Kate Johnson

February 28, 2013

SAN ANTONIO, Texas — Introducing a low-dose form of oral peanut immunotherapy to very young children might nip the allergic process in the bud, with few adverse effects.

This finding comes from an interim analysis presented here at the American Academy of Allergy, Asthma & Immunology 2013 Annual Meeting.

"There are reasons to believe that young children may be more ideal candidates for treatment with immunotherapy," lead investigator Brian Vickery, MD, from the University of North Carolina at Chapel Hill, told reporters at a news conference.

"This study suggests that low-dose therapy appears to change the immune response to peanut to roughly the same degree as high-dose therapy," Dr. Vickery said.

The double-blind randomized trial, known as DEVIL, comparing low- and high-dose peanut immunotherapy, is ongoing. These interim results remain blinded.

"We do not know — and will not know — the treatment assignment of any of the subjects until the study is completely finished," Dr. Vickery told Medscape Medical News. However, blinded immunologic data from both treatment groups have been analyzed. "This suggests, but does not prove, that the low dose will be as effective clinically as the high dose."

Effective Low Dose

Dr. Vickery and colleagues hypothesized that early intervention with immunotherapy could disrupt the body's still-immature allergic response, encouraging sensitization with a lower doses than is needed later on.

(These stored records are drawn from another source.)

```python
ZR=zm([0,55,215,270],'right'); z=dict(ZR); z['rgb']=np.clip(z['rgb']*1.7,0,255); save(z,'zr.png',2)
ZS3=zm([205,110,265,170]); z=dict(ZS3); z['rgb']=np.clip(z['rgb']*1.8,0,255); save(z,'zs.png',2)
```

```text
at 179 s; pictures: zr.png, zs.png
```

If this is the case, "we will likely improve the safety profile and make it easier for children to take," Dr. Vickery said.

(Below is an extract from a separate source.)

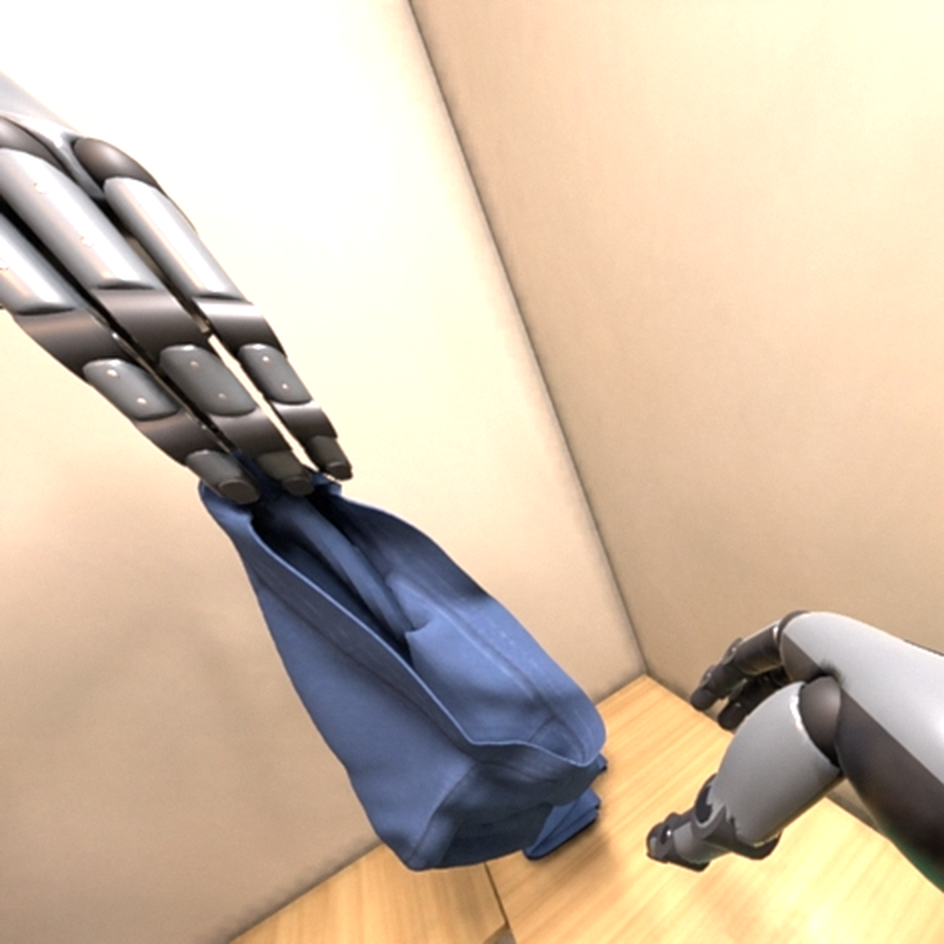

During his presentation, Dr. Vickery explained that "these data suggest this approach is at least as safe as, if not safer than, the studies we have done in older children."

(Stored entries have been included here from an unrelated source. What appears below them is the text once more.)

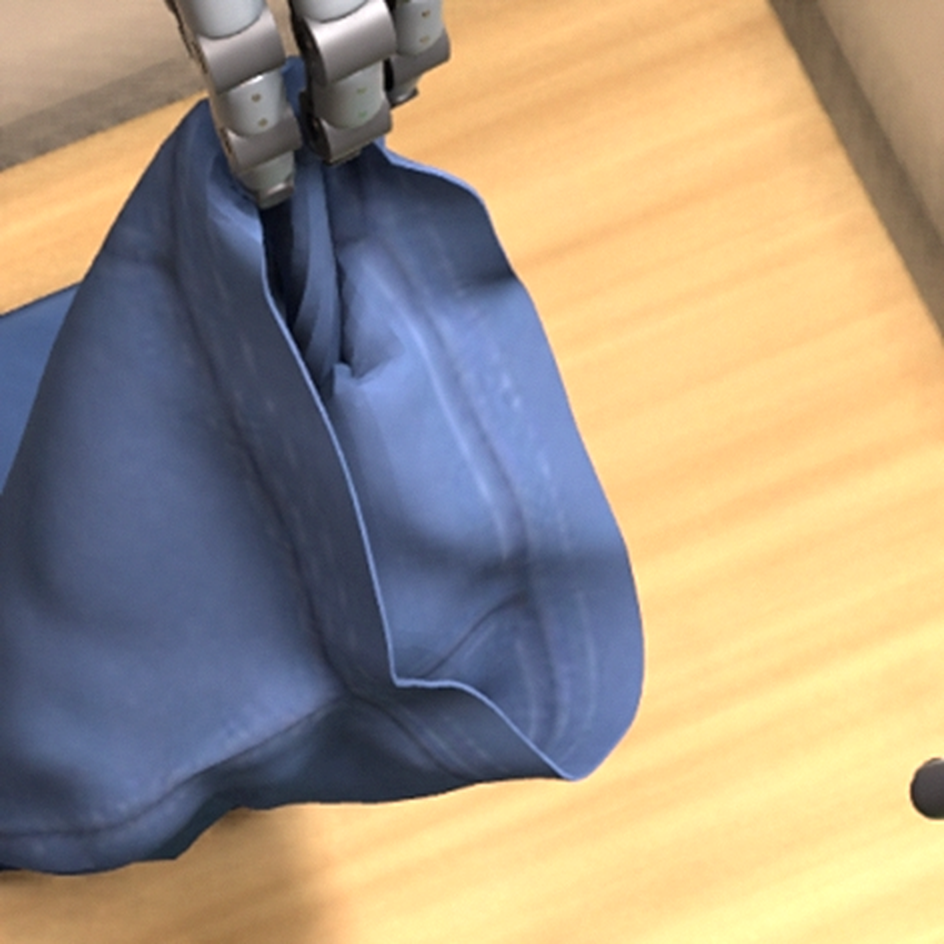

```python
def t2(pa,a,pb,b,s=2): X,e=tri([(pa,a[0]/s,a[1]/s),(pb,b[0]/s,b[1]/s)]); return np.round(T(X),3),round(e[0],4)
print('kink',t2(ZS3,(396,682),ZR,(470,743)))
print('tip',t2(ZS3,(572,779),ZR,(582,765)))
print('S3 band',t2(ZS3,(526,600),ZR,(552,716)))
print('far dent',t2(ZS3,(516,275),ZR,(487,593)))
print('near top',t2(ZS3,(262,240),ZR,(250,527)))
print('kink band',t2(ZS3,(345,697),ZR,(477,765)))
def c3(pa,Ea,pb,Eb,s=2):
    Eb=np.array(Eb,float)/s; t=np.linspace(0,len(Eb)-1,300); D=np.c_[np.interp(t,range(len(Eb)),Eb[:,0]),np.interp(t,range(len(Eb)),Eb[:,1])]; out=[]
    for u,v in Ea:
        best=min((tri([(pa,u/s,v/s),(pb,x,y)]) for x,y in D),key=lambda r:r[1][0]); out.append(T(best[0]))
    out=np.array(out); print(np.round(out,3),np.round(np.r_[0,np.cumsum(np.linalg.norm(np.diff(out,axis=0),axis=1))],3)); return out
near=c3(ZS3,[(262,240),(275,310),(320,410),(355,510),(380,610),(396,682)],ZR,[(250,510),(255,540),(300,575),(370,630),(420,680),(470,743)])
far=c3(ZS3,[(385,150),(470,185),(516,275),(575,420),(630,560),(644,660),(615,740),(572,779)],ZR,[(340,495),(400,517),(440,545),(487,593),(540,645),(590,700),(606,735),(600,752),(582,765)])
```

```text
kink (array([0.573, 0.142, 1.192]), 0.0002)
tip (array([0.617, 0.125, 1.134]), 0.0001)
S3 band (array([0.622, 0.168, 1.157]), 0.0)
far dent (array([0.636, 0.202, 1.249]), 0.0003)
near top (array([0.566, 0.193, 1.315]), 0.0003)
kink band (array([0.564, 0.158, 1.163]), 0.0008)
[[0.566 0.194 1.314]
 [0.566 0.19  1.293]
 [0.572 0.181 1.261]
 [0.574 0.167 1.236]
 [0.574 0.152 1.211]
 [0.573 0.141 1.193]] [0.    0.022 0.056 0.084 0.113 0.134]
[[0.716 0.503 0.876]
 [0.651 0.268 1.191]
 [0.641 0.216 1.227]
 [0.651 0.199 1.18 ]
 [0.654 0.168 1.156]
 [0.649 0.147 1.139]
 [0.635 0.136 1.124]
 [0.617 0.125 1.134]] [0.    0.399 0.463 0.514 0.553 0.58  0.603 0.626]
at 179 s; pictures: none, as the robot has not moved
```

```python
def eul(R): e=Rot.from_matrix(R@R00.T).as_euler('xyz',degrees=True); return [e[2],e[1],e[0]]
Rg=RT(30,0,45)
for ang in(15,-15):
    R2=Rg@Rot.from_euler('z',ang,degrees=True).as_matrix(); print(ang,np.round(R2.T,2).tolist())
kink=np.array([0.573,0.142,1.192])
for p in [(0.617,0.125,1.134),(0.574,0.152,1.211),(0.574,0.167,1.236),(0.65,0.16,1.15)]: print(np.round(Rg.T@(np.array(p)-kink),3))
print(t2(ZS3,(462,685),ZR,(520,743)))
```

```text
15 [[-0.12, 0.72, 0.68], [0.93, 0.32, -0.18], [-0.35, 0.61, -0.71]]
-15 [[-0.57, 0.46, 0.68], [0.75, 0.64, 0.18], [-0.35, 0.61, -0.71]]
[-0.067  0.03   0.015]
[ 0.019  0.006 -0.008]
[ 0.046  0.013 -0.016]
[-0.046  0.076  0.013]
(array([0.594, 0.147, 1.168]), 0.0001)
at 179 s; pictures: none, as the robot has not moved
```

So far, the ongoing trial has enrolled 49 children (aged 9 to 36 months): 15 sensitized children with peanut-specific immunoglobulin (Ig)E (>5 KU/L) but no known history of oral exposure; and 34 clinically allergic children within 6 months of their index reaction. These groups are "both firsts for our institution," Dr. Vickery said.

After confirmation of peanut allergy with an oral food challenge, the children were randomized to either low-dose (300 mg) or high-dose (3000 mg) oral immunotherapy with peanut protein for a minimum of 12 months.

The primary study end point is clinical tolerance, defined as the ability to ingest 5 g of peanut protein during a food challenge 4 weeks after stopping therapy.

The interim analysis shows that 12 children have completed therapy and passed the final oral food challenge, meeting criteria for clinical tolerance.

Clinical Tolerance

It is too early to draw many conclusions from this result, said Dr. Vickery, although it does show that "a 10-fold lower dose of peanut protein is capable of changing the immune response."

Low-dose immunotherapy is an immunomodulatory therapy that has an effect on mast cells and IgE approximately equivalent to that of high-dose therapy, Dr. Vickery pointed out. However, IgG4 production in this context appears to be dose-dependent.

 
This is some of the most exciting work we have in the field.
 

Despite this early suggestion of equivalent efficacy with lower dosing, there is one important caveat about the immunologic characteristics of responders, Dr. Vickery noted. At baseline, all responders were below the median for skin prick test reactions and IgE levels, "suggesting that these children essentially had a mild phenotype characterized by weaker allergic priming, so I wouldn't get too excited about these data just yet," he said.

However, session moderator Stacie Jones, MD, from the Arkansas Children's Hospital in Little Rock, insists that the results are still noteworthy.

"This is a very well-defined, very young population of kids who responded to low-dose immunotherapy.... It is incredibly exciting that they could achieve those results with a low dose," Dr. Jones said.

A therapy that requires children to ingest large amounts of allergenic material on a daily basis is often poorly tolerated, Dr. Vickery noted. Worldwide, almost one third of pediatric immunotherapy patients drop out of research trials because of adverse effects. "If we could treat with a lower dose, that would be an advance."

Dr. Jones told Medscape Medical News that "this is some of the most exciting work we have in the field. If we catch these children early, we might be able to change them immunologically enough before things get locked in."

The investigators and Dr. Jones have disclosed no relevant financial relationships.

American Academy of Allergy, Asthma & Immunology (AAAAI) 2013 Annual Meeting: Abstract 470. Presented February 24, 2013.